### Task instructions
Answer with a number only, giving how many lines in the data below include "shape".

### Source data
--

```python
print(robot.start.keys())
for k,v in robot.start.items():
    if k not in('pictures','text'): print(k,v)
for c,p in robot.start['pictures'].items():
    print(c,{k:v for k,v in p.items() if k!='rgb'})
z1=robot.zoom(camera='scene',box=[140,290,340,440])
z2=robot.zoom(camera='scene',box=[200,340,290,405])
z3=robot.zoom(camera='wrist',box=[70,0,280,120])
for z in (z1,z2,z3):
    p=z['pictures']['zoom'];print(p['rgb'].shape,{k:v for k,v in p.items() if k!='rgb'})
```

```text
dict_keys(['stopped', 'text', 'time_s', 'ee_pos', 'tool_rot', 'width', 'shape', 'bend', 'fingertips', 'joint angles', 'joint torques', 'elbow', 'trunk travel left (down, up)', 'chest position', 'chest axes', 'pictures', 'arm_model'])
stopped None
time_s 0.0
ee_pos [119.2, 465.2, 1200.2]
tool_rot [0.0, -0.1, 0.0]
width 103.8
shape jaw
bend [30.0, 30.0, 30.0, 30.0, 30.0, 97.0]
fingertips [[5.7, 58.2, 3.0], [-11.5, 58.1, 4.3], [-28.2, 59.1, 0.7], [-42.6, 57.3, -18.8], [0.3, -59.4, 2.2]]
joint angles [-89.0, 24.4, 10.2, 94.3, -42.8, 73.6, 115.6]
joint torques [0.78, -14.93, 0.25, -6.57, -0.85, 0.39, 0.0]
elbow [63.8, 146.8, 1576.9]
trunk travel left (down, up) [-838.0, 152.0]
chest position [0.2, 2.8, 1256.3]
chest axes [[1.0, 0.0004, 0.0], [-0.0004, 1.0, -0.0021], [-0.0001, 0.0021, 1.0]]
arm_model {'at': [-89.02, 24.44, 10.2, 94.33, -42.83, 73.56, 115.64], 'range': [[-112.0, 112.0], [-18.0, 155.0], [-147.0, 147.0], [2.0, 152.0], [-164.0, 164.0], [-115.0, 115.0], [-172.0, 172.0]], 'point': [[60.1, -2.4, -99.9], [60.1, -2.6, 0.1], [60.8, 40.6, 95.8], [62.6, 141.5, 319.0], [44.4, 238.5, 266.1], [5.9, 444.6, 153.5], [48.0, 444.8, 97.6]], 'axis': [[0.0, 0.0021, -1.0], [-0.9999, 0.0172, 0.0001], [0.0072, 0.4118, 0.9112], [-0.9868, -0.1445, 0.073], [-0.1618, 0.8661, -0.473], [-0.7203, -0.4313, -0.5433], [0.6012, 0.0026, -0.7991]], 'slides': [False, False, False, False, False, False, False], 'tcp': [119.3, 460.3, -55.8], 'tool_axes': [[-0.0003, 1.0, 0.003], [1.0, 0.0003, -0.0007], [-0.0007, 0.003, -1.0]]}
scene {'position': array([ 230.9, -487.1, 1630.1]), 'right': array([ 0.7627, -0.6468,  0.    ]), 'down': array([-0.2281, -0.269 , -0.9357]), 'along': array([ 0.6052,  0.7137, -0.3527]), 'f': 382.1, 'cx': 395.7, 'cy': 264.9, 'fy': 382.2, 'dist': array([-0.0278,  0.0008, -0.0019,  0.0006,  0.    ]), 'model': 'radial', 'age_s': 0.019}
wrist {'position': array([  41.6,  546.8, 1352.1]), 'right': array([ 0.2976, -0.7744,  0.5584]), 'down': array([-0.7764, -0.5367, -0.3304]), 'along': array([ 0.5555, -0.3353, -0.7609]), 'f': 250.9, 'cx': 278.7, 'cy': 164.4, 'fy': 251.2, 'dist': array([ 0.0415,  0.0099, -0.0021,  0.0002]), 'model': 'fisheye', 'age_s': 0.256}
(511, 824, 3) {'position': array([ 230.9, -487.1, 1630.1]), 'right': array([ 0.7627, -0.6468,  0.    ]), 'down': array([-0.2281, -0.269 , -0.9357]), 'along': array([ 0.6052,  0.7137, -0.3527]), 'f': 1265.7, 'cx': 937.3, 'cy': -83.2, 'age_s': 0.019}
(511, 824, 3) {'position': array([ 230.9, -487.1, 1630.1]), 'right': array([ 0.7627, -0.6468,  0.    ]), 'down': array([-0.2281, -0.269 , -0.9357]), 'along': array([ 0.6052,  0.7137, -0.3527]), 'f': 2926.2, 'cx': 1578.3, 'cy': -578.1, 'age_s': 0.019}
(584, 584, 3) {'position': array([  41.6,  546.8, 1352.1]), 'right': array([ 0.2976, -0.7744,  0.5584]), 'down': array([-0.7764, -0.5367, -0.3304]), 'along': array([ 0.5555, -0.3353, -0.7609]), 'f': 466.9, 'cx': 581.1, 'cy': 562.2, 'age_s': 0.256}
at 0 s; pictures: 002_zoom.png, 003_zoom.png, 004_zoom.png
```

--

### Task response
3